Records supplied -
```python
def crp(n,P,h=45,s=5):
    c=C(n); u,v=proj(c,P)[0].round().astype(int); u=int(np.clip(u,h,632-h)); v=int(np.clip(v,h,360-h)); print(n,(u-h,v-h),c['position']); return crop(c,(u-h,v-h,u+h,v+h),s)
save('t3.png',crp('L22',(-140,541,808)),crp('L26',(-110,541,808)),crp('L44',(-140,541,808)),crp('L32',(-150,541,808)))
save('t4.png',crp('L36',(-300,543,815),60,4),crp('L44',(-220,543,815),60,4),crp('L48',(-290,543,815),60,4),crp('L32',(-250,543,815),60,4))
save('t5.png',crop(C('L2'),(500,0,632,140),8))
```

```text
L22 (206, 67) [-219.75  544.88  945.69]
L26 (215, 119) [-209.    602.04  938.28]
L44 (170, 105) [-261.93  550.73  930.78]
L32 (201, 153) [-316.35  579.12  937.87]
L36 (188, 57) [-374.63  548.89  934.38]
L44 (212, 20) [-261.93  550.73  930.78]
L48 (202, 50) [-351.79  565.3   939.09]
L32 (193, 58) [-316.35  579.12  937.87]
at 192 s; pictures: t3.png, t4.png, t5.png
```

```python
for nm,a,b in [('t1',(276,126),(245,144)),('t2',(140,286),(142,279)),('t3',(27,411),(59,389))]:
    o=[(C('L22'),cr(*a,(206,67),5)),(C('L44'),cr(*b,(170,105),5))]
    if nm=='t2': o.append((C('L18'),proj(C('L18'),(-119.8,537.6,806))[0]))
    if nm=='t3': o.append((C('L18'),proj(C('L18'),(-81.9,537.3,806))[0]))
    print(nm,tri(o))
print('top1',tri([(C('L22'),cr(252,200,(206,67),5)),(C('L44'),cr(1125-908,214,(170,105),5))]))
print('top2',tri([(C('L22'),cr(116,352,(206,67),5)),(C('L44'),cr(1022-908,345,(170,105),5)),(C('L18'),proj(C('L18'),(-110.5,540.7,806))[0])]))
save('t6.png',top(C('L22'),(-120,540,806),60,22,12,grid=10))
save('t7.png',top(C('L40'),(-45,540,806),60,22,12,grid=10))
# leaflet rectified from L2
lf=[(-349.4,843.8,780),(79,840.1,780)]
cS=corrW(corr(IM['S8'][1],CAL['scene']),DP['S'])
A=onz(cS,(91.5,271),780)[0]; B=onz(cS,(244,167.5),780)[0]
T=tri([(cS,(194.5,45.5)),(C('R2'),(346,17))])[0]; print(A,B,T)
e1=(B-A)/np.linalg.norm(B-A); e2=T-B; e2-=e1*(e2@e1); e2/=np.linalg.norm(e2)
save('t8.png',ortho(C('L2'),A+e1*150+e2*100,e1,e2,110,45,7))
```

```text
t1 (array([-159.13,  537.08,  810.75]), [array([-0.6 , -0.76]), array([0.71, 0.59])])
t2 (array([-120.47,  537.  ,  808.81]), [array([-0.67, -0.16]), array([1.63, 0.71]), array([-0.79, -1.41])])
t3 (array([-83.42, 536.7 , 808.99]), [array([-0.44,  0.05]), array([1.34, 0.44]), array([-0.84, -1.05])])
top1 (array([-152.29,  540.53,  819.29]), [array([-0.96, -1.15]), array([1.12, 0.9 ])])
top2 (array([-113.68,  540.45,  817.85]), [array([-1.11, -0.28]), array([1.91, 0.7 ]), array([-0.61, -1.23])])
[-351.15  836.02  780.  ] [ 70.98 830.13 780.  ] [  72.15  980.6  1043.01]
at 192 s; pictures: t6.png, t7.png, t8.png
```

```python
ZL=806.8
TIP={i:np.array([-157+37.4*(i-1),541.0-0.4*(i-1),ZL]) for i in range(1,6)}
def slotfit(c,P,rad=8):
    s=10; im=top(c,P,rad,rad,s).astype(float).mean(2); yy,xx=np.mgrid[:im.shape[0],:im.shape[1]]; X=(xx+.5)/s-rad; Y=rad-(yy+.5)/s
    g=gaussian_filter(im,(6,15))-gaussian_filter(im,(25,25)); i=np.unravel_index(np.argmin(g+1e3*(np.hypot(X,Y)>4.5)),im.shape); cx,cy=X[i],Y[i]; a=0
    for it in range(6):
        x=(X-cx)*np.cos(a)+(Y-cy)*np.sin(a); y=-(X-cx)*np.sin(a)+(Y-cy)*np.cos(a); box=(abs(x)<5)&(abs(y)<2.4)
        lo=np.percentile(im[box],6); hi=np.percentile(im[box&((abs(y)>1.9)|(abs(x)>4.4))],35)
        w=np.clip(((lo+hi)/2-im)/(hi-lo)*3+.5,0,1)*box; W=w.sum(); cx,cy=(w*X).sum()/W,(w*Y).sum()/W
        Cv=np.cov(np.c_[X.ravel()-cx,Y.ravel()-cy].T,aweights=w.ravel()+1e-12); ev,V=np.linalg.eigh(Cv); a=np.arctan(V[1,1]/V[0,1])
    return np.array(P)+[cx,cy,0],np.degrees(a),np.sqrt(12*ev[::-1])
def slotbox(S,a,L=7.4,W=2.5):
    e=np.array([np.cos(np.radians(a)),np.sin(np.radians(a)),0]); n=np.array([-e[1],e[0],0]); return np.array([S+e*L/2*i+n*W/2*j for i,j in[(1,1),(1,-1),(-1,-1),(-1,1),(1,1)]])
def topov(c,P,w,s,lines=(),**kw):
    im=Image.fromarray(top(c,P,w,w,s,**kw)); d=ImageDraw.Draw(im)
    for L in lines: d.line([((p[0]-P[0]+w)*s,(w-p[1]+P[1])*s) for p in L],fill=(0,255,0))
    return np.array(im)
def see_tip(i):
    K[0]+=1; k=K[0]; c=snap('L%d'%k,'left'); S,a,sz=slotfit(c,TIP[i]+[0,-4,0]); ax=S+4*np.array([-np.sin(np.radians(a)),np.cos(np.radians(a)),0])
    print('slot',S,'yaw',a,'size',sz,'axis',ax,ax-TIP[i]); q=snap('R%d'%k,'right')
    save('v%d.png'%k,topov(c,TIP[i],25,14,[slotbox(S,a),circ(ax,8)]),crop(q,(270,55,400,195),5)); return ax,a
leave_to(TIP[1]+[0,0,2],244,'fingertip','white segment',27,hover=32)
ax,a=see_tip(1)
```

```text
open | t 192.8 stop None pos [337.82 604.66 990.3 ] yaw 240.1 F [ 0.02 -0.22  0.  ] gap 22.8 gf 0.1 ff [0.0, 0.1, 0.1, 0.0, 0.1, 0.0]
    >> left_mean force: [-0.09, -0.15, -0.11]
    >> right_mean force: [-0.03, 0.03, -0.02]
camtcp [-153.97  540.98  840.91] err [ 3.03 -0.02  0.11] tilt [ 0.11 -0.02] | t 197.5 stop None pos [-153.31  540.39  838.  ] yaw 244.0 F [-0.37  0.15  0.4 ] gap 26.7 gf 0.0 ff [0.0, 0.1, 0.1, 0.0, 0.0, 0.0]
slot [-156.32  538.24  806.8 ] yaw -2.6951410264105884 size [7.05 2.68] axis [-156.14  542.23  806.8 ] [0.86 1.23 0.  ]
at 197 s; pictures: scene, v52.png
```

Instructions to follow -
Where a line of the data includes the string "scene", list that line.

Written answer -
cS=corrW(corr(IM['S8'][1],CAL['scene']),DP['S'])
at 197 s; pictures: scene, v52.png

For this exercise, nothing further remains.